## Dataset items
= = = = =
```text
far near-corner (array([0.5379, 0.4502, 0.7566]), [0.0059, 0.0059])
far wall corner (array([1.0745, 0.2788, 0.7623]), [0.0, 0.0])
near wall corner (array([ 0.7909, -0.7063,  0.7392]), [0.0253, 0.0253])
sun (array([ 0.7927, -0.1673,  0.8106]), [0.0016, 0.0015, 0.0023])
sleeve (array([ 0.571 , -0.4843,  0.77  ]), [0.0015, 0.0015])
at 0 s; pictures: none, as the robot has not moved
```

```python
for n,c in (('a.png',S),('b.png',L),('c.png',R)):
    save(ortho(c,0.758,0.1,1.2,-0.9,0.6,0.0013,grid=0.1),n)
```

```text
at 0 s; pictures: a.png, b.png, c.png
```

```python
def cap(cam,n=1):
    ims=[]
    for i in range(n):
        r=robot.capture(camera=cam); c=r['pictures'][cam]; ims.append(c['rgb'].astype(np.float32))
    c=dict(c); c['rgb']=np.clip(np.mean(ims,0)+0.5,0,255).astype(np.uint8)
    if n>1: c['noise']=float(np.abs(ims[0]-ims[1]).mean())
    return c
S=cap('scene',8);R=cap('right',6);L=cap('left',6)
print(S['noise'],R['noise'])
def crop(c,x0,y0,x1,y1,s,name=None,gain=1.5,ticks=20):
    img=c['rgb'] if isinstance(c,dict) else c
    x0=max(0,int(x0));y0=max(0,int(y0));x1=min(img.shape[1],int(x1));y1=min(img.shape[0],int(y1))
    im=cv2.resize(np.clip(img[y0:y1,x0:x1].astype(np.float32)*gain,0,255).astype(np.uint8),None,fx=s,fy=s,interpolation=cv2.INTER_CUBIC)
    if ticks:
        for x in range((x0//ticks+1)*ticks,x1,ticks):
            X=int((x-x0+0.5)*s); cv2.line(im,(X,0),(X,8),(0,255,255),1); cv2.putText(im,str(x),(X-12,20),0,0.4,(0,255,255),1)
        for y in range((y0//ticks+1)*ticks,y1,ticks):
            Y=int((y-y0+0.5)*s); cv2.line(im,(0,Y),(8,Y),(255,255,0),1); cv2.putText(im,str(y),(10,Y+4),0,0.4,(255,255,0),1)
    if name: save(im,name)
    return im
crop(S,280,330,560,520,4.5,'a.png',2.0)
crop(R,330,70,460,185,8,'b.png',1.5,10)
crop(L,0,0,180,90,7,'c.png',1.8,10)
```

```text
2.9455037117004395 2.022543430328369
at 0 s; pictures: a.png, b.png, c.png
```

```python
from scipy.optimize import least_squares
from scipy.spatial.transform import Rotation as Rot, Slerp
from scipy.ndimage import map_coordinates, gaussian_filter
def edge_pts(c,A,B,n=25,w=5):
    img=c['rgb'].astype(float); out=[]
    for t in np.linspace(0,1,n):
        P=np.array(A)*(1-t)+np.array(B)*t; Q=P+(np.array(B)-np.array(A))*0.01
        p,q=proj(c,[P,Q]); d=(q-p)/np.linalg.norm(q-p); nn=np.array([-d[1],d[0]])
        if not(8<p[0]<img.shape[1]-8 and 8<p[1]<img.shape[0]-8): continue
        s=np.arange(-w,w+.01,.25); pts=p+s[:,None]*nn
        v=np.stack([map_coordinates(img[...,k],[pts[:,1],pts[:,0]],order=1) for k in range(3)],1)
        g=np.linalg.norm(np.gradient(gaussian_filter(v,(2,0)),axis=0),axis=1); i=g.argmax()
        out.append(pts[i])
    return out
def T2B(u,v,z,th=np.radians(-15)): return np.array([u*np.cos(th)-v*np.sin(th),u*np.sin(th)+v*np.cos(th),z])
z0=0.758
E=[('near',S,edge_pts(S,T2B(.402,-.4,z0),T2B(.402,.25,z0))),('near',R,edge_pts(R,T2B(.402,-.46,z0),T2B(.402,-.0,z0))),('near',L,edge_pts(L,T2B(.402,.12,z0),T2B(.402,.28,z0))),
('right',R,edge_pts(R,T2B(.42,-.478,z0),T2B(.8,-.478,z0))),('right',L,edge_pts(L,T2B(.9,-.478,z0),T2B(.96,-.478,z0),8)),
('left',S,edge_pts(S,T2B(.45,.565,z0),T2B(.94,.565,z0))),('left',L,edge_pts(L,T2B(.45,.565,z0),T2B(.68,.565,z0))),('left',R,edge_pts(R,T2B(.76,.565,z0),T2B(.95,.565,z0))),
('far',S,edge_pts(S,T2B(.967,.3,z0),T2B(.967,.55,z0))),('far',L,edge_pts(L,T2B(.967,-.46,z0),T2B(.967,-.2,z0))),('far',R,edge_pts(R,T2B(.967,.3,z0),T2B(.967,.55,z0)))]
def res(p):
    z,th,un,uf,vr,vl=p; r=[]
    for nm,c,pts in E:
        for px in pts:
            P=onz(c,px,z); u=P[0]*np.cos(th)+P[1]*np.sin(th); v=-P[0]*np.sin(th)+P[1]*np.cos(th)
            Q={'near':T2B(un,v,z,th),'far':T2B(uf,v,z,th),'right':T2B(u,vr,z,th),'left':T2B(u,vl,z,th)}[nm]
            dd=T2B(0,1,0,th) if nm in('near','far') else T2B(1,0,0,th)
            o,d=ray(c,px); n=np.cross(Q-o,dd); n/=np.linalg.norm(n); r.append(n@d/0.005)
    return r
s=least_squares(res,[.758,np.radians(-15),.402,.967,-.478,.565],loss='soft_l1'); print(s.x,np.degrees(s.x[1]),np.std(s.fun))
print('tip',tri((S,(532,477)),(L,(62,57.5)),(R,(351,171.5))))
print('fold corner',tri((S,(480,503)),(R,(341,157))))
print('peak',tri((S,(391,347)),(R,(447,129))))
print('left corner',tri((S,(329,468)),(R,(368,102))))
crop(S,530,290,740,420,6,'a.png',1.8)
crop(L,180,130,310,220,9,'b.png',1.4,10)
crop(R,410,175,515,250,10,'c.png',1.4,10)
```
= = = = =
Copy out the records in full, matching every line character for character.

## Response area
```text
far near-corner (array([0.5379, 0.4502, 0.7566]), [0.0059, 0.0059])
far wall corner (array([1.0745, 0.2788, 0.7623]), [0.0, 0.0])
near wall corner (array([ 0.7909, -0.7063,  0.7392]), [0.0253, 0.0253])
sun (array([ 0.7927, -0.1673,  0.8106]), [0.0016, 0.0015, 0.0023])
sleeve (array([ 0.571 , -0.4843,  0.77  ]), [0.0015, 0.0015])
at 0 s; pictures: none, as the robot has not moved
```

```python
for n,c in (('a.png',S),('b.png',L),('c.png',R)):
    save(ortho(c,0.758,0.1,1.2,-0.9,0.6,0.0013,grid=0.1),n)
```

```text
at 0 s; pictures: a.png, b.png, c.png
```

```python
def cap(cam,n=1):
    ims=[]
    for i in range(n):
        r=robot.capture(camera=cam); c=r['pictures'][cam]; ims.append(c['rgb'].astype(np.float32))
    c=dict(c); c['rgb']=np.clip(np.mean(ims,0)+0.5,0,255).astype(np.uint8)
    if n>1: c['noise']=float(np.abs(ims[0]-ims[1]).mean())
    return c
S=cap('scene',8);R=cap('right',6);L=cap('left',6)
print(S['noise'],R['noise'])
def crop(c,x0,y0,x1,y1,s,name=None,gain=1.5,ticks=20):
    img=c['rgb'] if isinstance(c,dict) else c
    x0=max(0,int(x0));y0=max(0,int(y0));x1=min(img.shape[1],int(x1));y1=min(img.shape[0],int(y1))
    im=cv2.resize(np.clip(img[y0:y1,x0:x1].astype(np.float32)*gain,0,255).astype(np.uint8),None,fx=s,fy=s,interpolation=cv2.INTER_CUBIC)
    if ticks:
        for x in range((x0//ticks+1)*ticks,x1,ticks):
            X=int((x-x0+0.5)*s); cv2.line(im,(X,0),(X,8),(0,255,255),1); cv2.putText(im,str(x),(X-12,20),0,0.4,(0,255,255),1)
        for y in range((y0//ticks+1)*ticks,y1,ticks):
            Y=int((y-y0+0.5)*s); cv2.line(im,(0,Y),(8,Y),(255,255,0),1); cv2.putText(im,str(y),(10,Y+4),0,0.4,(255,255,0),1)
    if name: save(im,name)
    return im
crop(S,280,330,560,520,4.5,'a.png',2.0)
crop(R,330,70,460,185,8,'b.png',1.5,10)
crop(L,0,0,180,90,7,'c.png',1.8,10)
```

```text
2.9455037117004395 2.022543430328369
at 0 s; pictures: a.png, b.png, c.png
```

```python
from scipy.optimize import least_squares
from scipy.spatial.transform import Rotation as Rot, Slerp
from scipy.ndimage import map_coordinates, gaussian_filter
def edge_pts(c,A,B,n=25,w=5):
    img=c['rgb'].astype(float); out=[]
    for t in np.linspace(0,1,n):
        P=np.array(A)*(1-t)+np.array(B)*t; Q=P+(np.array(B)-np.array(A))*0.01
        p,q=proj(c,[P,Q]); d=(q-p)/np.linalg.norm(q-p); nn=np.array([-d[1],d[0]])
        if not(8<p[0]<img.shape[1]-8 and 8<p[1]<img.shape[0]-8): continue
        s=np.arange(-w,w+.01,.25); pts=p+s[:,None]*nn
        v=np.stack([map_coordinates(img[...,k],[pts[:,1],pts[:,0]],order=1) for k in range(3)],1)
        g=np.linalg.norm(np.gradient(gaussian_filter(v,(2,0)),axis=0),axis=1); i=g.argmax()
        out.append(pts[i])
    return out
def T2B(u,v,z,th=np.radians(-15)): return np.array([u*np.cos(th)-v*np.sin(th),u*np.sin(th)+v*np.cos(th),z])
z0=0.758
E=[('near',S,edge_pts(S,T2B(.402,-.4,z0),T2B(.402,.25,z0))),('near',R,edge_pts(R,T2B(.402,-.46,z0),T2B(.402,-.0,z0))),('near',L,edge_pts(L,T2B(.402,.12,z0),T2B(.402,.28,z0))),
('right',R,edge_pts(R,T2B(.42,-.478,z0),T2B(.8,-.478,z0))),('right',L,edge_pts(L,T2B(.9,-.478,z0),T2B(.96,-.478,z0),8)),
('left',S,edge_pts(S,T2B(.45,.565,z0),T2B(.94,.565,z0))),('left',L,edge_pts(L,T2B(.45,.565,z0),T2B(.68,.565,z0))),('left',R,edge_pts(R,T2B(.76,.565,z0),T2B(.95,.565,z0))),
('far',S,edge_pts(S,T2B(.967,.3,z0),T2B(.967,.55,z0))),('far',L,edge_pts(L,T2B(.967,-.46,z0),T2B(.967,-.2,z0))),('far',R,edge_pts(R,T2B(.967,.3,z0),T2B(.967,.55,z0)))]
def res(p):
    z,th,un,uf,vr,vl=p; r=[]
    for nm,c,pts in E:
        for px in pts:
            P=onz(c,px,z); u=P[0]*np.cos(th)+P[1]*np.sin(th); v=-P[0]*np.sin(th)+P[1]*np.cos(th)
            Q={'near':T2B(un,v,z,th),'far':T2B(uf,v,z,th),'right':T2B(u,vr,z,th),'left':T2B(u,vl,z,th)}[nm]
            dd=T2B(0,1,0,th) if nm in('near','far') else T2B(1,0,0,th)
            o,d=ray(c,px); n=np.cross(Q-o,dd); n/=np.linalg.norm(n); r.append(n@d/0.005)
    return r
s=least_squares(res,[.758,np.radians(-15),.402,.967,-.478,.565],loss='soft_l1'); print(s.x,np.degrees(s.x[1]),np.std(s.fun))
print('tip',tri((S,(532,477)),(L,(62,57.5)),(R,(351,171.5))))
print('fold corner',tri((S,(480,503)),(R,(341,157))))
print('peak',tri((S,(391,347)),(R,(447,129))))
print('left corner',tri((S,(329,468)),(R,(368,102))))
crop(S,530,290,740,420,6,'a.png',1.8)
crop(L,180,130,310,220,9,'b.png',1.4,10)
crop(R,410,175,515,250,10,'c.png',1.4,10)
```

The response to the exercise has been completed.